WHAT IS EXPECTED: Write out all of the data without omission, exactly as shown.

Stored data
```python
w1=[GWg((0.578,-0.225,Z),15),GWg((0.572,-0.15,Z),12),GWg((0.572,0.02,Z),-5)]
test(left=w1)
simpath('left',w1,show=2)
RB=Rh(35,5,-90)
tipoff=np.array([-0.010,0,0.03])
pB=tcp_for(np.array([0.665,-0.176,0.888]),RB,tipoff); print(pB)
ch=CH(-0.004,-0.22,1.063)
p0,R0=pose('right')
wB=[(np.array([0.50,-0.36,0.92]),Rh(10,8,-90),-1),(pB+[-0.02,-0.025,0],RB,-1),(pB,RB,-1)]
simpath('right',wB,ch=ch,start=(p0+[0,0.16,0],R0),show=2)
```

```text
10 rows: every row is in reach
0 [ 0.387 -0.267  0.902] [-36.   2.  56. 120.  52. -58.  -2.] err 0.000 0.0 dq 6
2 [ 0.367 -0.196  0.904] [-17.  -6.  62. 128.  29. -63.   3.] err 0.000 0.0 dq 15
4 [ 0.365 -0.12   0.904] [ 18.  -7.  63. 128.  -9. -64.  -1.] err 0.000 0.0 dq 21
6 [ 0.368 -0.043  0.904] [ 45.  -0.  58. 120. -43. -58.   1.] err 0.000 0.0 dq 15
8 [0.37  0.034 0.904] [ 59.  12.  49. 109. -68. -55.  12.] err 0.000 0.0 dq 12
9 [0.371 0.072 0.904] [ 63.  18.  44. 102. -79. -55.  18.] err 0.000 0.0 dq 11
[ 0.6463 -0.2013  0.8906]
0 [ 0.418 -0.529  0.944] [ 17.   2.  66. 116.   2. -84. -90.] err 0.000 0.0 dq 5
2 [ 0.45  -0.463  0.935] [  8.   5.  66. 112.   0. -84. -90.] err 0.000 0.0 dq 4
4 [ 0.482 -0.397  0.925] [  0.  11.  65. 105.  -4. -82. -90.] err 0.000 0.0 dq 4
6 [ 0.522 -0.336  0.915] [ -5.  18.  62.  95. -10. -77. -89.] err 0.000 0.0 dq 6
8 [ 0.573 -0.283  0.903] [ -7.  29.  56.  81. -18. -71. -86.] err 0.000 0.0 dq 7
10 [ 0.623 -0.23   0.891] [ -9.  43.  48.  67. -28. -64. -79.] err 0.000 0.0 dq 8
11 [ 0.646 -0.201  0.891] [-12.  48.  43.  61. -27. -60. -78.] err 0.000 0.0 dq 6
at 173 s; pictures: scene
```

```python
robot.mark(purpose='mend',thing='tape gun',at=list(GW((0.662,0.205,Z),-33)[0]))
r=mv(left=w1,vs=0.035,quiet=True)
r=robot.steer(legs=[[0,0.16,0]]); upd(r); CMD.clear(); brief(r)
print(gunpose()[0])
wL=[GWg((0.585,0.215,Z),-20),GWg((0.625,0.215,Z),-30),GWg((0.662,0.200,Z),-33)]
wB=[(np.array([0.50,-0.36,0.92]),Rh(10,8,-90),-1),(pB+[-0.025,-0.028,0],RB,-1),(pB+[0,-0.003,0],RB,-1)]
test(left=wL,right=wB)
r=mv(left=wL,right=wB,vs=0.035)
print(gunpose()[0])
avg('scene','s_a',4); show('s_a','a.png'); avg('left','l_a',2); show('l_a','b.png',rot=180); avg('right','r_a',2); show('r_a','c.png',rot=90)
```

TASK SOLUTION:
```python
w1=[GWg((0.578,-0.225,Z),15),GWg((0.572,-0.15,Z),12),GWg((0.572,0.02,Z),-5)]
test(left=w1)
simpath('left',w1,show=2)
RB=Rh(35,5,-90)
tipoff=np.array([-0.010,0,0.03])
pB=tcp_for(np.array([0.665,-0.176,0.888]),RB,tipoff); print(pB)
ch=CH(-0.004,-0.22,1.063)
p0,R0=pose('right')
wB=[(np.array([0.50,-0.36,0.92]),Rh(10,8,-90),-1),(pB+[-0.02,-0.025,0],RB,-1),(pB,RB,-1)]
simpath('right',wB,ch=ch,start=(p0+[0,0.16,0],R0),show=2)
```

```text
10 rows: every row is in reach
0 [ 0.387 -0.267  0.902] [-36.   2.  56. 120.  52. -58.  -2.] err 0.000 0.0 dq 6
2 [ 0.367 -0.196  0.904] [-17.  -6.  62. 128.  29. -63.   3.] err 0.000 0.0 dq 15
4 [ 0.365 -0.12   0.904] [ 18.  -7.  63. 128.  -9. -64.  -1.] err 0.000 0.0 dq 21
6 [ 0.368 -0.043  0.904] [ 45.  -0.  58. 120. -43. -58.   1.] err 0.000 0.0 dq 15
8 [0.37  0.034 0.904] [ 59.  12.  49. 109. -68. -55.  12.] err 0.000 0.0 dq 12
9 [0.371 0.072 0.904] [ 63.  18.  44. 102. -79. -55.  18.] err 0.000 0.0 dq 11
[ 0.6463 -0.2013  0.8906]
0 [ 0.418 -0.529  0.944] [ 17.   2.  66. 116.   2. -84. -90.] err 0.000 0.0 dq 5
2 [ 0.45  -0.463  0.935] [  8.   5.  66. 112.   0. -84. -90.] err 0.000 0.0 dq 4
4 [ 0.482 -0.397  0.925] [  0.  11.  65. 105.  -4. -82. -90.] err 0.000 0.0 dq 4
6 [ 0.522 -0.336  0.915] [ -5.  18.  62.  95. -10. -77. -89.] err 0.000 0.0 dq 6
8 [ 0.573 -0.283  0.903] [ -7.  29.  56.  81. -18. -71. -86.] err 0.000 0.0 dq 7
10 [ 0.623 -0.23   0.891] [ -9.  43.  48.  67. -28. -64. -79.] err 0.000 0.0 dq 8
11 [ 0.646 -0.201  0.891] [-12.  48.  43.  61. -27. -60. -78.] err 0.000 0.0 dq 6
at 173 s; pictures: scene
```

```python
robot.mark(purpose='mend',thing='tape gun',at=list(GW((0.662,0.205,Z),-33)[0]))
r=mv(left=w1,vs=0.035,quiet=True)
r=robot.steer(legs=[[0,0.16,0]]); upd(r); CMD.clear(); brief(r)
print(gunpose()[0])
wL=[GWg((0.585,0.215,Z),-20),GWg((0.625,0.215,Z),-30),GWg((0.662,0.200,Z),-33)]
wB=[(np.array([0.50,-0.36,0.92]),Rh(10,8,-90),-1),(pB+[-0.025,-0.028,0],RB,-1),(pB+[0,-0.003,0],RB,-1)]
test(left=wL,right=wB)
r=mv(left=wL,right=wB,vs=0.035)
print(gunpose()[0])
avg('scene','s_a',4); show('s_a','a.png'); avg('left','l_a',2); show('l_a','b.png',rot=180); avg('right','r_a',2); show('r_a','c.png',rot=90)
```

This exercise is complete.